Tiger Woods aveva in tasca idrocodone e gli occhi vitrei: il rapporto della polizia dopo l’incidente

È trapelato il rapporto degli agenti di polizia intervenuti sul luogo dell'incidente stradale provocato da Tiger Woods. Nella circostanza il golfista ha avuto una condotta che lo ha portato all'arresto con l'accusa di DUI, acronimo di "driving under the influence", ovvero "guida in stato di ebbrezza" o più propriamente sotto l'influenza di sostanze non meglio precisate.
Non alcol, visto che il test dell'etilometro è risultato negativo, ma la polizia ha comunque proceduto al fermo (durato 8 ore) dopo aver constatato robusti indizi dell'assunzione di altre sostanze, pur non dimostrata, visto che il 50enne campione di golf si è rifiutato di sottoporsi all'analisi delle urine.

L'incidente stradale di Tiger Woods: il campione di golf ha perso il controllo della sua auto
Venerdì scorso, intorno alle ore 14 locali, Woods stava guidando una Land Rover a velocità elevata – a Jupiter Island, in Florida, vicino a casa sua – quando ha provato a sorpassare un camioncino con rimorchio che stava rallentando per girare in un vialetto. A quel punto ha perso il controllo del proprio veicolo, colpendo il retro del rimorchio. La macchina ha slittato sulla strada e si è ribaltata su un fianco. Nessuno è rimasto ferito, né lui né l'altro guidatore. Tiger è uscito da solo dal lato passeggero, poi – di fronte agli agenti intervenuti sul luogo – ha mostrato evidenti segni di alterazione.
Come detto, il test alcolemico ha dato esito negativo, mentre il plurivincitore di tornei major (15 in carriera, secondo nella storia solo a Jack Nicklaus con 18) ha rifiutato l'esame delle urine per droghe. E tuttavia dal rapporto di polizia si capisce perché gli agenti hanno comunque deciso di arrestarlo, accusandolo di due reati: oltre alla guida in stato di ebbrezza, anche danni a proprietà.

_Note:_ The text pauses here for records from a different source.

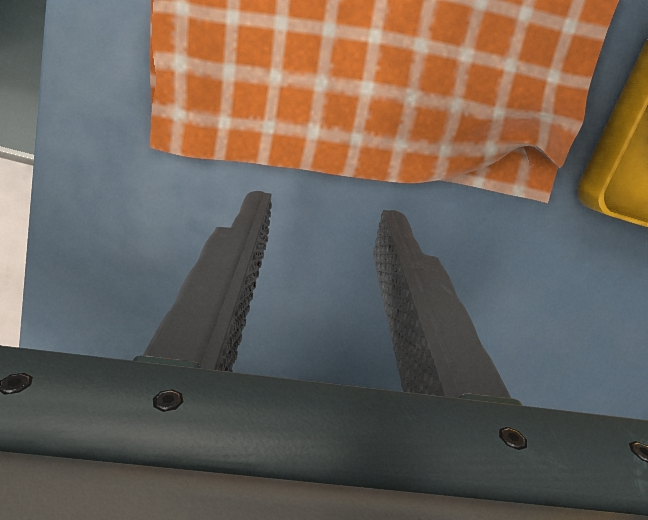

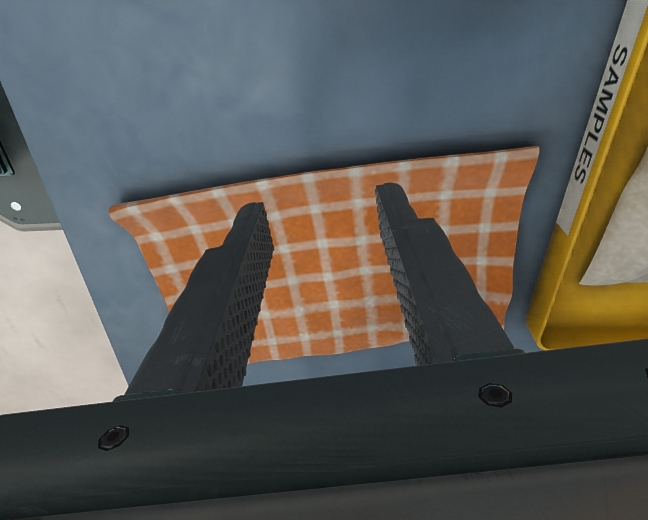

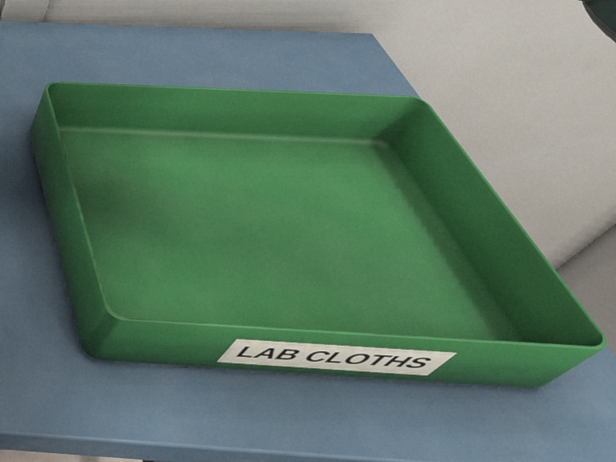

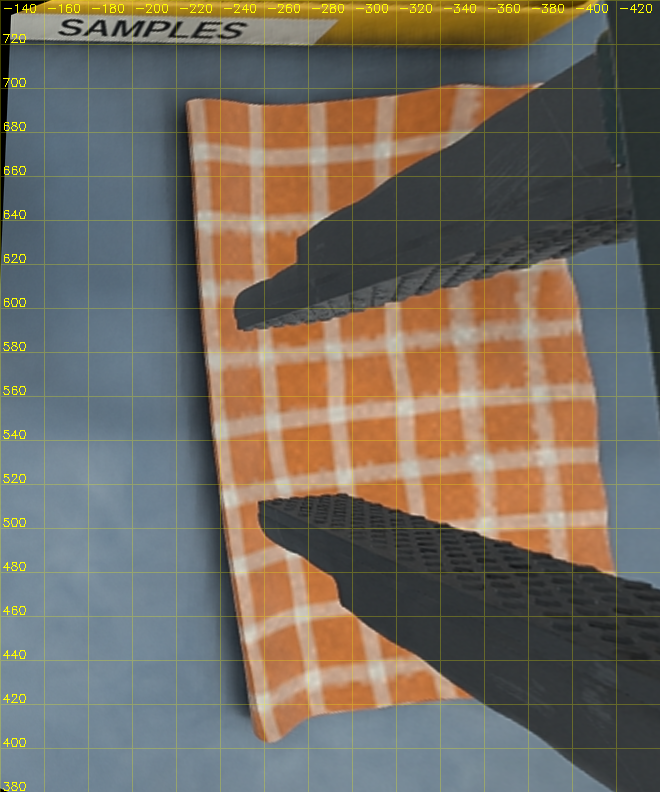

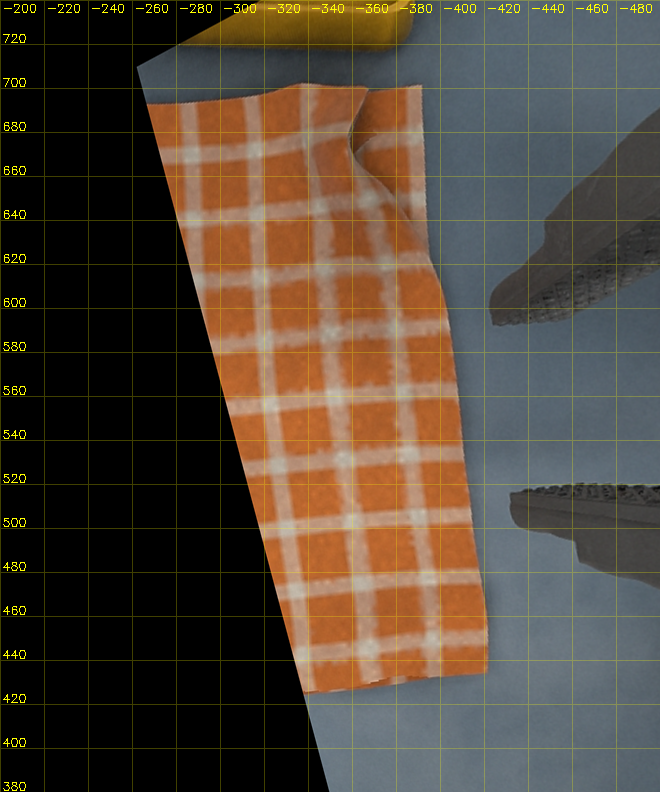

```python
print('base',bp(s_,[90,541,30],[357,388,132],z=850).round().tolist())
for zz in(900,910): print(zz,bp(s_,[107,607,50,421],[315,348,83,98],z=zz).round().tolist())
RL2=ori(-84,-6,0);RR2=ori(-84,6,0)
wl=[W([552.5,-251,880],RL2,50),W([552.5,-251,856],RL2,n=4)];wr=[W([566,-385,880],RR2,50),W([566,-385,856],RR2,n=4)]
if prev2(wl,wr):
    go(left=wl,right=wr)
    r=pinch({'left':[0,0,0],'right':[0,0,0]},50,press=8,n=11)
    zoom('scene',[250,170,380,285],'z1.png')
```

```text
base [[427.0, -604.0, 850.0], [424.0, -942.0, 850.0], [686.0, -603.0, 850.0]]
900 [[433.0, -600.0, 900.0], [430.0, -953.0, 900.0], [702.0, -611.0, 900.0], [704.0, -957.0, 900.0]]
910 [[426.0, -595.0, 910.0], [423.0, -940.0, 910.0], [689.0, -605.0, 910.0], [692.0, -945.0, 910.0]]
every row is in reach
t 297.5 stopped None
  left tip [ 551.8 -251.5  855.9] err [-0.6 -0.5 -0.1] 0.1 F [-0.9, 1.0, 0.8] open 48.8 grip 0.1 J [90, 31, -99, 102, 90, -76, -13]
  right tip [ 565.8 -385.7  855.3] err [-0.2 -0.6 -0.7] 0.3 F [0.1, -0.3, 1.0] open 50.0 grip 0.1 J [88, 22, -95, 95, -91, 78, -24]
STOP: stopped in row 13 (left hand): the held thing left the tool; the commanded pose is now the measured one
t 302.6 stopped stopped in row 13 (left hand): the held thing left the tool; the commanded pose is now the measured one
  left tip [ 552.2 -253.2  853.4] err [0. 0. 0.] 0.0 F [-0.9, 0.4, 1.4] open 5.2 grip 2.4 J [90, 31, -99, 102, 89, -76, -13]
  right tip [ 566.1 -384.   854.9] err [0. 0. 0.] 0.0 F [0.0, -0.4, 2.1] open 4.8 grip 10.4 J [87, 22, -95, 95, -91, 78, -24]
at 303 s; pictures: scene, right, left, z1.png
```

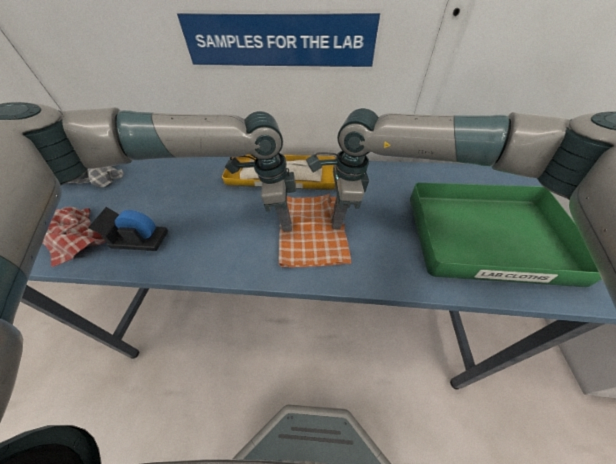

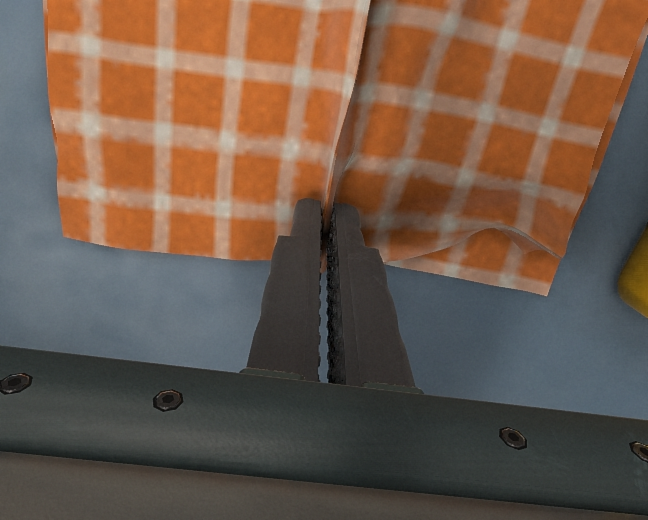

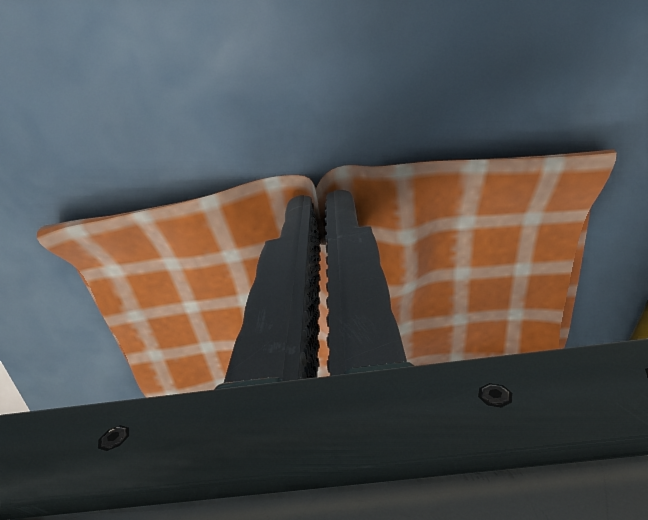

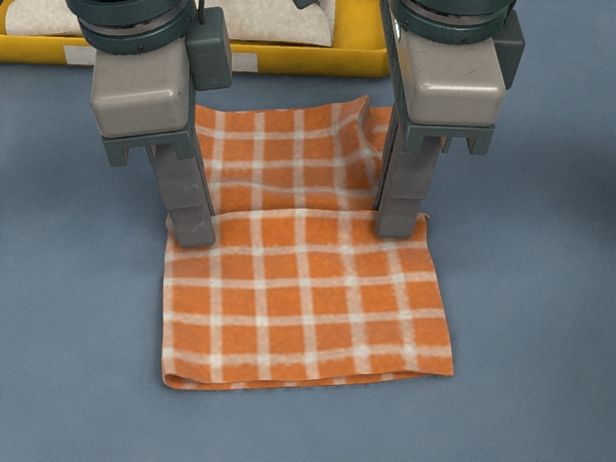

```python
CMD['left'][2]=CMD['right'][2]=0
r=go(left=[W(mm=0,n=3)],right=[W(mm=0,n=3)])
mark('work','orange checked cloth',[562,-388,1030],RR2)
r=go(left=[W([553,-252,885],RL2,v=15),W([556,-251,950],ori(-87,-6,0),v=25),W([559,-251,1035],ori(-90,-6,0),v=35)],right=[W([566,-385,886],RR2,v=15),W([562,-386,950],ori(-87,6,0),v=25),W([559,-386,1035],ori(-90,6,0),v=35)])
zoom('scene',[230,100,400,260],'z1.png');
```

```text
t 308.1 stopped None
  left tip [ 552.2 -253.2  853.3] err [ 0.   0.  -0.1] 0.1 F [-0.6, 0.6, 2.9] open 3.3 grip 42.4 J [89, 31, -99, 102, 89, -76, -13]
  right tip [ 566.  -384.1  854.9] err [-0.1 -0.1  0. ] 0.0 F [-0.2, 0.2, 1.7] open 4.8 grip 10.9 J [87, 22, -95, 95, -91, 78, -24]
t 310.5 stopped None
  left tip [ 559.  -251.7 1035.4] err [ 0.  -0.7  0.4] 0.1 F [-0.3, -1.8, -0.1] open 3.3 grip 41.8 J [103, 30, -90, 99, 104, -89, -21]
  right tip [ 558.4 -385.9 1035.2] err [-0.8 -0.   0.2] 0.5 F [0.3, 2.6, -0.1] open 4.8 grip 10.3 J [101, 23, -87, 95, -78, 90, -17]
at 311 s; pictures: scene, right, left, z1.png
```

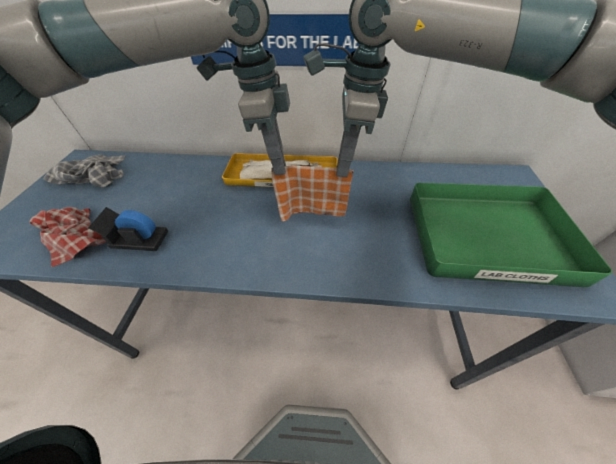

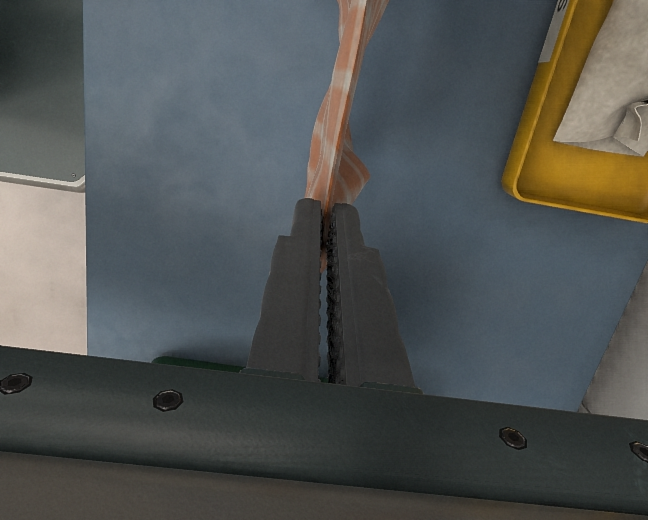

Il rapporto della polizia intervenuta: occhi vitrei, pupille dilatate e in tasca pillole di un oppioide
Secondo la dichiarazione giurata diffusa martedì, gli agenti hanno notato – dopo che il golfista si è tolto gli occhiali da sole – che i suoi occhi erano "iniettati di sangue e vitrei", nonché che le sue pupille erano "estremamente dilatate". Inoltre Woods sudava copiosamente mentre lo portavano alla prigione della contea, nonostante "fosse seduto sul sedile posteriore di un veicolo in cui circolava aria condizionata". E ancora, i suoi movimenti apparivano "letargici e lenti".
In aggiunta a tutto questo, gli agenti hanno perquisito Woods e trovato nella tasca sinistra dei suoi pantaloni due pillole bianche con la scritta "M367", che si sono rivelate essere idrocodone, un oppioide soggetto a prescrizione medica. Gli è stato dunque chiesto se assumesse farmaci su prescrizione e – secondo il rapporto – ha risposto: "Ne prendo qualcuno".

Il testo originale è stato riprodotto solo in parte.